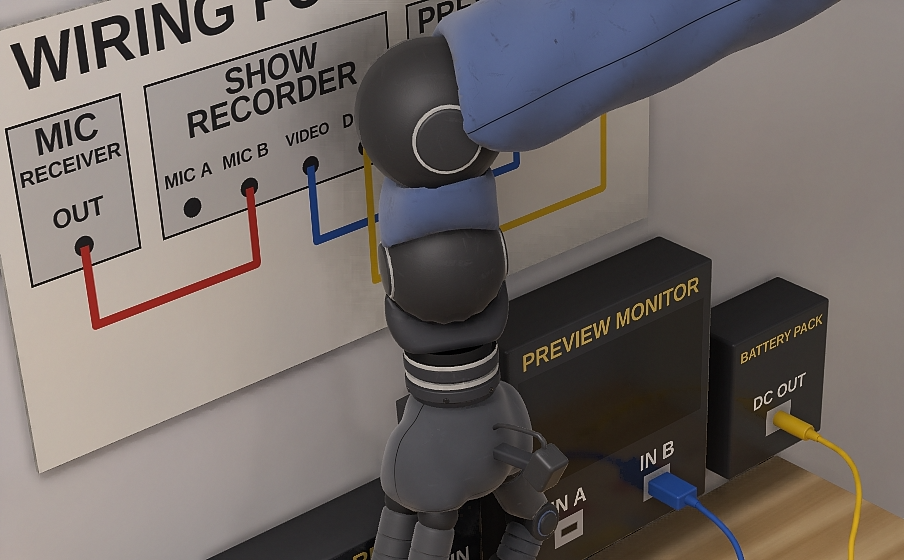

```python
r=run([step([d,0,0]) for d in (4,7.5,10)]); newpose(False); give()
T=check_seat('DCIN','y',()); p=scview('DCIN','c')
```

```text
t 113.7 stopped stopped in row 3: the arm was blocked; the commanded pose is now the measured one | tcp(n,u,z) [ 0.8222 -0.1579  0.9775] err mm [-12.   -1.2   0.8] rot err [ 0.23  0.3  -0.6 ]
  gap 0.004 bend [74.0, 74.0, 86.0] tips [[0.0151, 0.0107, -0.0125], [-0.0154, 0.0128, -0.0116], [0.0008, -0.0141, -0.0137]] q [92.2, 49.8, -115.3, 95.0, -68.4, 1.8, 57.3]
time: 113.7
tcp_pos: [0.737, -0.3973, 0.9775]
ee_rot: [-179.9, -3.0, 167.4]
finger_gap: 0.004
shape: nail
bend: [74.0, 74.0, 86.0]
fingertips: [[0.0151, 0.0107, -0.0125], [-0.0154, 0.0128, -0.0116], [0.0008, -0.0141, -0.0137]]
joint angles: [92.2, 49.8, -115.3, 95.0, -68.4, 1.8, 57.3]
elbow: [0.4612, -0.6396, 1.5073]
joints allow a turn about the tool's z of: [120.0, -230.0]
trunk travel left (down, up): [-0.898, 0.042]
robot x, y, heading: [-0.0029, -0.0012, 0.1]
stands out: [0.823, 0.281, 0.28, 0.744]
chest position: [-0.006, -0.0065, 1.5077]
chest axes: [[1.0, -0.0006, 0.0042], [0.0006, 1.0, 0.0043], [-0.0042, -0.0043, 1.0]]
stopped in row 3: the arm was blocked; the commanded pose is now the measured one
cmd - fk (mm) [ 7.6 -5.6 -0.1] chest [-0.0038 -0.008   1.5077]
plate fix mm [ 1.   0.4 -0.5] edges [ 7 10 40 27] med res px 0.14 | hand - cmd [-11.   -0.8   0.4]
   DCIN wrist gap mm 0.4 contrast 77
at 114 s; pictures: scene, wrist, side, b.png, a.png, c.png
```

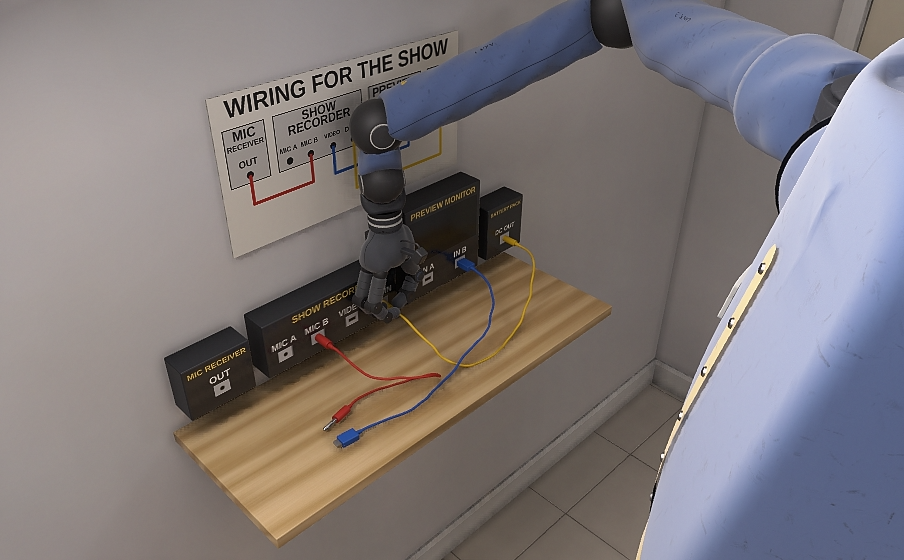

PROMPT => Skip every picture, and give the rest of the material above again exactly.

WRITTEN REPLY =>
```python
r=run([step([d,0,0]) for d in (4,7.5,10)]); newpose(False); give()
T=check_seat('DCIN','y',()); p=scview('DCIN','c')
```

```text
t 113.7 stopped stopped in row 3: the arm was blocked; the commanded pose is now the measured one | tcp(n,u,z) [ 0.8222 -0.1579  0.9775] err mm [-12.   -1.2   0.8] rot err [ 0.23  0.3  -0.6 ]
  gap 0.004 bend [74.0, 74.0, 86.0] tips [[0.0151, 0.0107, -0.0125], [-0.0154, 0.0128, -0.0116], [0.0008, -0.0141, -0.0137]] q [92.2, 49.8, -115.3, 95.0, -68.4, 1.8, 57.3]
time: 113.7
tcp_pos: [0.737, -0.3973, 0.9775]
ee_rot: [-179.9, -3.0, 167.4]
finger_gap: 0.004
shape: nail
bend: [74.0, 74.0, 86.0]
fingertips: [[0.0151, 0.0107, -0.0125], [-0.0154, 0.0128, -0.0116], [0.0008, -0.0141, -0.0137]]
joint angles: [92.2, 49.8, -115.3, 95.0, -68.4, 1.8, 57.3]
elbow: [0.4612, -0.6396, 1.5073]
joints allow a turn about the tool's z of: [120.0, -230.0]
trunk travel left (down, up): [-0.898, 0.042]
robot x, y, heading: [-0.0029, -0.0012, 0.1]
stands out: [0.823, 0.281, 0.28, 0.744]
chest position: [-0.006, -0.0065, 1.5077]
chest axes: [[1.0, -0.0006, 0.0042], [0.0006, 1.0, 0.0043], [-0.0042, -0.0043, 1.0]]
stopped in row 3: the arm was blocked; the commanded pose is now the measured one
cmd - fk (mm) [ 7.6 -5.6 -0.1] chest [-0.0038 -0.008   1.5077]
plate fix mm [ 1.   0.4 -0.5] edges [ 7 10 40 27] med res px 0.14 | hand - cmd [-11.   -0.8   0.4]
   DCIN wrist gap mm 0.4 contrast 77
at 114 s; pictures: scene, wrist, side, b.png, a.png, c.png
```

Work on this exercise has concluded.